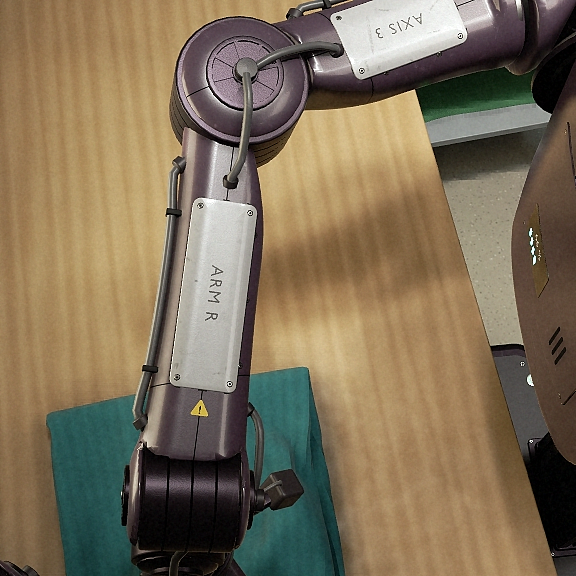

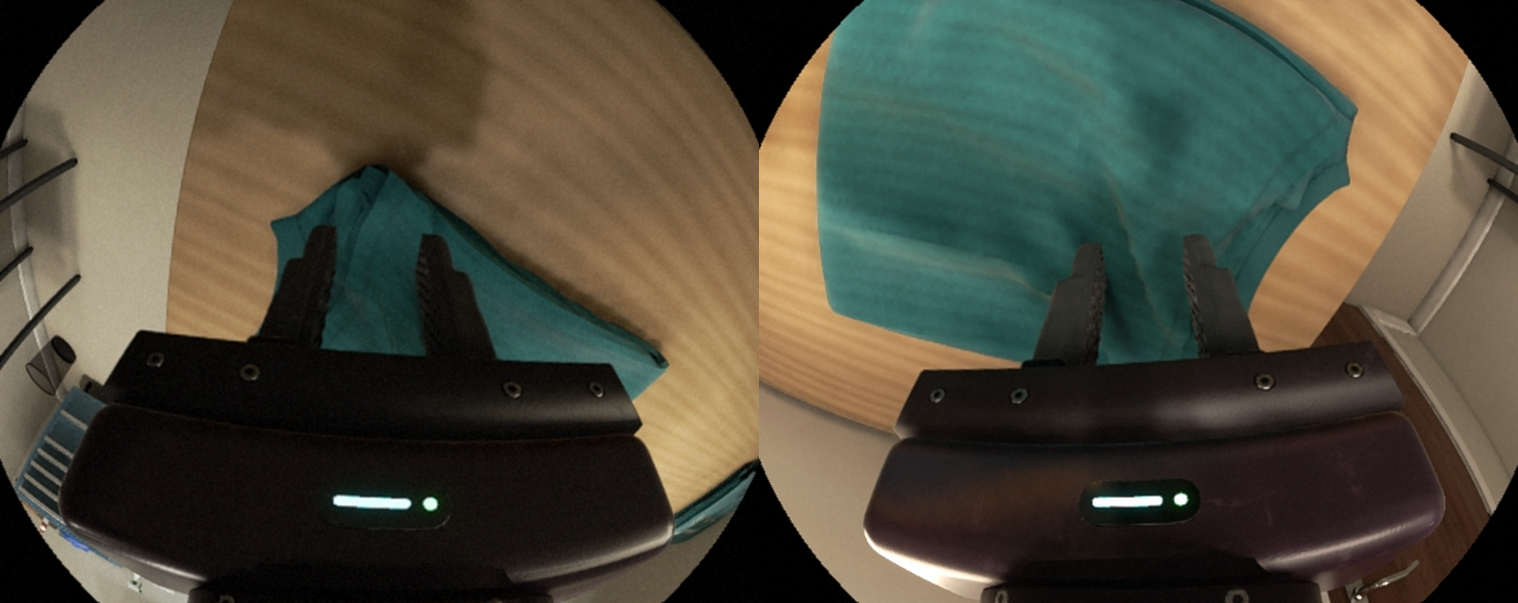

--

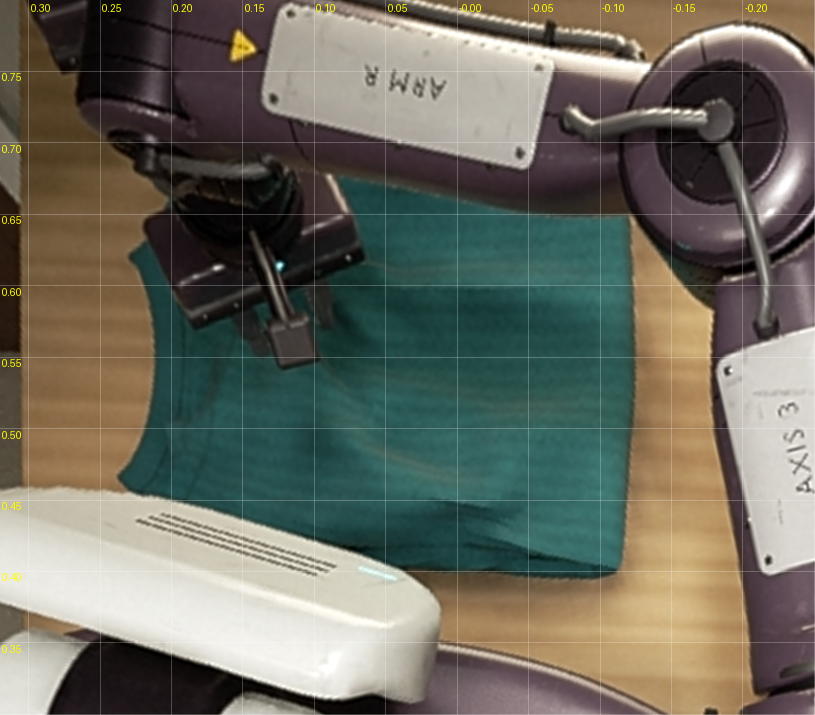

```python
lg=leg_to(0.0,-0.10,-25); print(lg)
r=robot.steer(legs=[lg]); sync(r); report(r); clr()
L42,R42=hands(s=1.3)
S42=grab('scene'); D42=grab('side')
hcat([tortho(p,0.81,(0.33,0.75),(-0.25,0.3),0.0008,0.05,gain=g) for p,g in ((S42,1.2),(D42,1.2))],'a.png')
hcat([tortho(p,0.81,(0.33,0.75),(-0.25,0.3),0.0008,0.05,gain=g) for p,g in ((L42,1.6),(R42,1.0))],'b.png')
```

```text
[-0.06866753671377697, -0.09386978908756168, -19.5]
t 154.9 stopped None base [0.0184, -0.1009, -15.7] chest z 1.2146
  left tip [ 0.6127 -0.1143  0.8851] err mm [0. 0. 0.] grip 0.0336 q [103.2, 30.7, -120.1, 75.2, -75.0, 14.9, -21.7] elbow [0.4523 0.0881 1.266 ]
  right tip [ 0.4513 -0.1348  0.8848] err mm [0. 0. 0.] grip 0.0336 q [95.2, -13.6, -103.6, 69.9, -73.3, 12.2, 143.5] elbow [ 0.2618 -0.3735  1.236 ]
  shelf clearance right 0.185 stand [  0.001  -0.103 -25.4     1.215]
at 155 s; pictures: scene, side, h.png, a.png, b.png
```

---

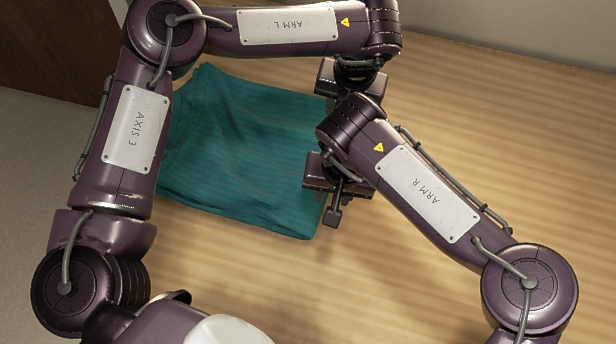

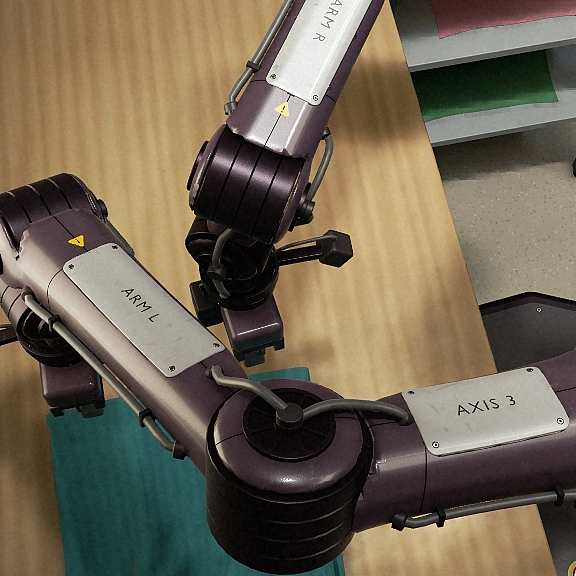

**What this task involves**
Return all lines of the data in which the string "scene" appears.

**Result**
S42=grab('scene'); D42=grab('side')
at 155 s; pictures: scene, side, h.png, a.png, b.png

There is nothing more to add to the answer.